Naquele articulado, a A., alegando que o declarado contrato de “dação” não correspondeu à vontade das partes, foi ficcionado em conluio entre os co-RR, com o propósito de, mediante a aparência criada, subtrair o prédio ao património da devedora e, assim, enganar a Autora e prejudicá-la, procedeu, ainda, à ampliação do pedido em termos de ser decretada, com as legais consequências, a nulidade do contrato de dação em cumprimento celebrado entre os co-réus C…, Ldª., e D… e mulher, E…, condenando-se estes a abrirem mão do imóvel acima identificado, restituindo-o, material e juridicamente, ao património da ré C….[2] Os RR. D… e mulher apresentaram tréplica, impugnando os factos relativos à alegada simulação, mantendo o alegado na contestação e concluindo como nesta.
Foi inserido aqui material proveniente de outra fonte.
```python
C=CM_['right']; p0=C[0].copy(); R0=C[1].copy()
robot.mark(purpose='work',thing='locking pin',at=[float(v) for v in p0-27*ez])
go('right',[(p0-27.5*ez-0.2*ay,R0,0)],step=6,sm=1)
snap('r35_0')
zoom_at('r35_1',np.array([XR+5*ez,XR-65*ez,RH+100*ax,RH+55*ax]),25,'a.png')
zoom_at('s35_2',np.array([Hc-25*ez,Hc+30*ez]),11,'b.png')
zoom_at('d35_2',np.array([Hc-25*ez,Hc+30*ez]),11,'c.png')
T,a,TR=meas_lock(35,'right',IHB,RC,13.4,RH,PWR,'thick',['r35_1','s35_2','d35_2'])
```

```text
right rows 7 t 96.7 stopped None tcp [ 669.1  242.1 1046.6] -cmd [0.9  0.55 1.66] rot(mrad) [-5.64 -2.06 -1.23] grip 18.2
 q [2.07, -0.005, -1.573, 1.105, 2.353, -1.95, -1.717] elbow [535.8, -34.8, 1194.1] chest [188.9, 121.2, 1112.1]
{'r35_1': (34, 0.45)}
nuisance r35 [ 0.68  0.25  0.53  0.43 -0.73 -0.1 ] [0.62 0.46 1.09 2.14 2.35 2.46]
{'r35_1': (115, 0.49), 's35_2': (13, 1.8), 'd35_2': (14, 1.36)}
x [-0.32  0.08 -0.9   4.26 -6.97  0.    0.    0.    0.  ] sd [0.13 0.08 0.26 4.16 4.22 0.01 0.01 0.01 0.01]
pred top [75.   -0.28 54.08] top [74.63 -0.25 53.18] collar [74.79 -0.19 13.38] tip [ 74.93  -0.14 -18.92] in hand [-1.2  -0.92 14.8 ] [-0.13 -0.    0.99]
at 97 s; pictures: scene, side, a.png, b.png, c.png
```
Proferiu-se despacho saneador tabelar, procedeu-se à selecção da matéria de facto assente e à organização da Base Instrutória (por remissão, mas dactilografadas pela secretaria a fls. 129 a 134), que não sofreram reclamação das partes.

Estava em curso a audiência de discussão e julgamento (cfr. actas de fls. 506 a 509 e 583 a 585), quando, entretanto, por despacho proferido a fls. 599 a 601 dos autos, foi julgada extinta a instância, por impossibilidade superveniente da lide, relativamente à 1ª. Ré C…, Ldª. – em virtude de esta ter sido declarada falida e de, por sua vez, no respectivo processo, ter sido declara extinta a instância, também por inutilidade da lide, com fundamento na inexistência de bens no património da falida – considerando-se que aquela deixou de ter existência jurídica e determinando-se que os autos prosseguissem apenas quanto aos 2ºs. RR.

Inconformados com tal despacho, os 2ºs. RR. dele interpuseram recurso de agravo, para este Tribunal da Relação do Porto, o qual foi admitido, com subida deferida, nos próprios autos e com efeito meramente devolutivo (cfr. fls. 620).

Concluiu-se, depois, a audiência de julgamento (cfr. actas de fls. 679 a 681 e 682).

A fls. 684 a 696 foi decidida a questão-de-facto, aí se dando resposta aos quesitos da Base Instrutória, de que não houve reclamação.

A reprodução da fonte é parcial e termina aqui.